Esbravejo contra investigação

Ovacionado com gritos de "Lula, guerreiro, do povo brasileiro", o petista não conseguiu evitar o choro ao recordar sobre a forma como alega que vem sendo perseguido. Ações como a condução coercitiva  – quando o investigado é obrigado a depor –, que incluiu uma varredura em suas residências e de filhos foram lembradas em diversos momentos do discurso.

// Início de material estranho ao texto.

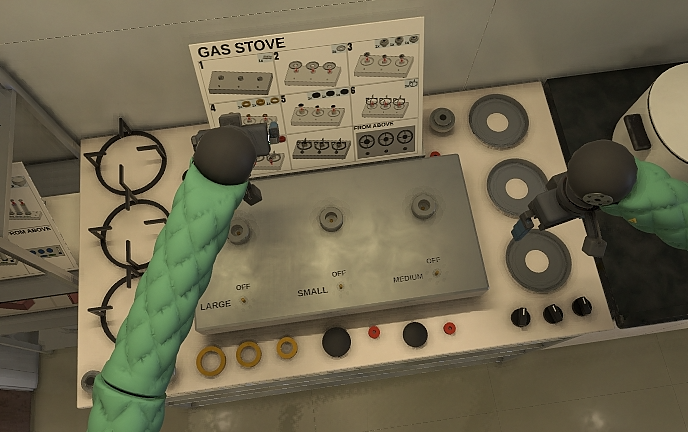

O ex-presidente Luiz Inácio Lula da Silva é exaltado pelo prefeito de São Paulo, Fernando Haddad, nesta quinta-feira
Ricardo Stuckert/Divulgação - 15.09.16
O ex-presidente Luiz Inácio Lula da Silva é exaltado pelo prefeito de São Paulo, Fernando Haddad, nesta quinta-feira

A emoção foi ainda maior quando o petista tocou no ponto de que a denúncia, além dele, inclui sua mulher, Marisa Letícia, com quem é casado desde 1973. "Eu só quero que sejam honestos [os procuradores, promotores e agentes policiais que fazem parte da força-tarefa da Lava Jato]. Só quero que respeitem dona Marisa", disse o petista. "Respeito os parentes desses meninos [os envolvidos na investigação], mas sei que eles não são melhores do que dona Marisa."

Também não faltaram citações a adversários políticos, especialmente no que diz respeito ao impeachment de Dilma Rousseff, contra o qual concentrou esforços para angariar votos. "Eu sempre entendi que o Senado tinha um nivel superior. Eu saía de São Bernardo para ir ao Senado para ver os grandes debates pra política nacional, que dava gosto de ver tribunos tão extraordinários que faziam política lá. Eis que o Senado se apequenou [ao julgar e aprovar o impeachment]", avaliou, aproveitando para exaltar aliados e criticar aqueles que abandonaram o apoio à ex-presidente nos momentos mais decisivos.

"Pouca gente teve e tem a vida mais fiscalizada do que eu, desde os tempos das greves sindicais [...] Penso que o procurador-geral da República deve estar pensativo hoje, penso que os  ministros do judiciário tão pensativo [...] Por que, o que aconteceu? As custas do que este espetáculo [...] Como você apresenta a prova de um crime dizendo que não tem prova, tem convicção [...] Quero dizer às pessoas honestas, seja da Polícia Federal, do MP, da Justiça, que estou à inteira disposição. Quando eu transgredir a lei, me punam para servir de exemplo, mas, quando não transgredir, me deixem em paz pra nao criar problema."